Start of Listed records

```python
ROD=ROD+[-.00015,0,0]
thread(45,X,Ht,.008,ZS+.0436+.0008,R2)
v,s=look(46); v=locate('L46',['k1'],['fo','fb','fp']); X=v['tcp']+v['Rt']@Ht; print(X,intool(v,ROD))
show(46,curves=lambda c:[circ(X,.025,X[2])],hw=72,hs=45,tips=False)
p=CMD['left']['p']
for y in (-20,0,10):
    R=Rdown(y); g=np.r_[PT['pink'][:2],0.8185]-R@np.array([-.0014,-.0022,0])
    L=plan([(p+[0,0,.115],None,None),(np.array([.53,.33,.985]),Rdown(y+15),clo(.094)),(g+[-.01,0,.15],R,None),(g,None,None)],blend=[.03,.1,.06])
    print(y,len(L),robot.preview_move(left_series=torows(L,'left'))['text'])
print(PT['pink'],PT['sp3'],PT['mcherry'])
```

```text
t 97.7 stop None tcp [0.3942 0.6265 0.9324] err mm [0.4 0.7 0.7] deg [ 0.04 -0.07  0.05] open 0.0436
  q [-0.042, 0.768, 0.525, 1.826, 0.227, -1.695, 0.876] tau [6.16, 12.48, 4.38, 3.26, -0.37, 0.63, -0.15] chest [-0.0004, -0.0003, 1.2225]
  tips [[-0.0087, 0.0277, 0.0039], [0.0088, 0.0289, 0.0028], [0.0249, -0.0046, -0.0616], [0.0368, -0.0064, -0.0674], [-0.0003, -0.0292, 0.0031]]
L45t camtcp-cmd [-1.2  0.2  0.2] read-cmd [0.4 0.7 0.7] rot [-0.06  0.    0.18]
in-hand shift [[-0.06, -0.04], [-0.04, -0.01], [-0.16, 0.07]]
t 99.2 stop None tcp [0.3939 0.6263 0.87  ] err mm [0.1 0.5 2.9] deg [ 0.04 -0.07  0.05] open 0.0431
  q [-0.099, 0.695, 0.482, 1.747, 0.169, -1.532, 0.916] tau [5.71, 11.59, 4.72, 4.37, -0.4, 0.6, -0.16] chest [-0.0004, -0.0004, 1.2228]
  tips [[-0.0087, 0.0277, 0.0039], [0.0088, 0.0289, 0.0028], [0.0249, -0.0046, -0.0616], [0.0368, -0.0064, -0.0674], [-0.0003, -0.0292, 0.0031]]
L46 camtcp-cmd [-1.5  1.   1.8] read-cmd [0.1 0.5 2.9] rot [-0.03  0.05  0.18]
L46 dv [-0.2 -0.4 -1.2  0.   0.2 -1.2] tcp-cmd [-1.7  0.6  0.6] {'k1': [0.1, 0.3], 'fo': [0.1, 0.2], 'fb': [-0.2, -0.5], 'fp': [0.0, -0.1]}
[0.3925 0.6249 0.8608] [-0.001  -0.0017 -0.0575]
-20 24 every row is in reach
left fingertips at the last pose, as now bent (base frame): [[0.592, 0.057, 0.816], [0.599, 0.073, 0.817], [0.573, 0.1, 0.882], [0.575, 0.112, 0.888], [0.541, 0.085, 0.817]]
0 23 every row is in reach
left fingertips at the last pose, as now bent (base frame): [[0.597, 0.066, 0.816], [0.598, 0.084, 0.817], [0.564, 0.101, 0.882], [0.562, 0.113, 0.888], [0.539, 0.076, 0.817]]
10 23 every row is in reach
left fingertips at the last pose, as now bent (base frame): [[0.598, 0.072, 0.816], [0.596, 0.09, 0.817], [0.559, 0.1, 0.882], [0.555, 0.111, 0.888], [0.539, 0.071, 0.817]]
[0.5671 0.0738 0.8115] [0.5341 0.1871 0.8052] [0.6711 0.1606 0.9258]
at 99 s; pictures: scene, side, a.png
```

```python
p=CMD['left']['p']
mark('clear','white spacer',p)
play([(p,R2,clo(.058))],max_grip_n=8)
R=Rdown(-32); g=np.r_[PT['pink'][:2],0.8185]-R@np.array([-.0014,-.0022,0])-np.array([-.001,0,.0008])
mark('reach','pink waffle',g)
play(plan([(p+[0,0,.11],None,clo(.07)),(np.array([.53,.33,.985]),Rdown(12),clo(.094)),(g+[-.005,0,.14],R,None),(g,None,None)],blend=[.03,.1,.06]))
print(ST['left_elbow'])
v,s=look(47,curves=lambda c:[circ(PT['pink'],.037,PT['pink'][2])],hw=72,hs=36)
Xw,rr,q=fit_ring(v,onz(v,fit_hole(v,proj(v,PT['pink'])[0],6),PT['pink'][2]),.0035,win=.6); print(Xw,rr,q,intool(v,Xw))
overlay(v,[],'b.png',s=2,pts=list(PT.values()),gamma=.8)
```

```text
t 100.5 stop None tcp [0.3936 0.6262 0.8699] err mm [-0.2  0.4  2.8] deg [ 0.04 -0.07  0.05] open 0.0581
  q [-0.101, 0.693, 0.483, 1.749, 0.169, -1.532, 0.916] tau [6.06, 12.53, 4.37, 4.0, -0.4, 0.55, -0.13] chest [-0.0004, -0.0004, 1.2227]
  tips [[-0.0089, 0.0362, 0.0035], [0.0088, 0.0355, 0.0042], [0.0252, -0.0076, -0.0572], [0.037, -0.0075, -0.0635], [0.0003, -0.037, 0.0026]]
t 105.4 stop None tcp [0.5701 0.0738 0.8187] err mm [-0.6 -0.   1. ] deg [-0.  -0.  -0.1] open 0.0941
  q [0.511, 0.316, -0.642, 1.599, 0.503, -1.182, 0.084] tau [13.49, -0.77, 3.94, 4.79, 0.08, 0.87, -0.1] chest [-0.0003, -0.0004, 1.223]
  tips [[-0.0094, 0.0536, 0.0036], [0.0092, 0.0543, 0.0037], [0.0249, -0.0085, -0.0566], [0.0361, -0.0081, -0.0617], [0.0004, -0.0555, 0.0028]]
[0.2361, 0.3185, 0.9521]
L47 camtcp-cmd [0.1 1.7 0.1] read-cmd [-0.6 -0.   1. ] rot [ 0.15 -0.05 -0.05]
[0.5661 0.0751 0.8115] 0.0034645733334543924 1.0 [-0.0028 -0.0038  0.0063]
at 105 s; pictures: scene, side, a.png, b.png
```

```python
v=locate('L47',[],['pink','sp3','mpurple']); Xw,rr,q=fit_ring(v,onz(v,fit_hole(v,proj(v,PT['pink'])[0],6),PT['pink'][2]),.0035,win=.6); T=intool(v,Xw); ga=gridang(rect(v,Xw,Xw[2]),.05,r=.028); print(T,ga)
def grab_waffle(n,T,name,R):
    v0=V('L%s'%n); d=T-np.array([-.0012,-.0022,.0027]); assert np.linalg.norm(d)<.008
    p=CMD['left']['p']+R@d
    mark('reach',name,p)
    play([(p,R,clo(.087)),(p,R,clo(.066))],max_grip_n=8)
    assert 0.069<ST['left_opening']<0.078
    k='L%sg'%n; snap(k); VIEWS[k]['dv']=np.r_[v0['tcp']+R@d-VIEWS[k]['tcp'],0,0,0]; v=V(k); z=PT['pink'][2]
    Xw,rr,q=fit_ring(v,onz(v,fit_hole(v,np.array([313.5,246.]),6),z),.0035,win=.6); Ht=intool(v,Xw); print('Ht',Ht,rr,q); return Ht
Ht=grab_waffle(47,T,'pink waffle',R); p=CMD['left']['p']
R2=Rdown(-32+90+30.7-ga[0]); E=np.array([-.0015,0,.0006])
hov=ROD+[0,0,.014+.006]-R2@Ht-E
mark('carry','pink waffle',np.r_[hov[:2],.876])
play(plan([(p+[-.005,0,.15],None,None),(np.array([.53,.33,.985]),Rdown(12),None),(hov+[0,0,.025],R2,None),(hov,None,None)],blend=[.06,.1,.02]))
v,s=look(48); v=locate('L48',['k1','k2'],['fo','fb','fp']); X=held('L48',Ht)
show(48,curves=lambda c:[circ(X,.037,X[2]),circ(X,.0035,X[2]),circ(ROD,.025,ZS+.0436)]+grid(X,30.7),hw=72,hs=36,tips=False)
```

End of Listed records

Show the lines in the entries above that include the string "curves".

show(46,curves=lambda c:[circ(X,.025,X[2])],hw=72,hs=45,tips=False)
v,s=look(47,curves=lambda c:[circ(PT['pink'],.037,PT['pink'][2])],hw=72,hs=36)
show(48,curves=lambda c:[circ(X,.037,X[2]),circ(X,.0035,X[2]),circ(ROD,.025,ZS+.0436)]+grid(X,30.7),hw=72,hs=36,tips=False)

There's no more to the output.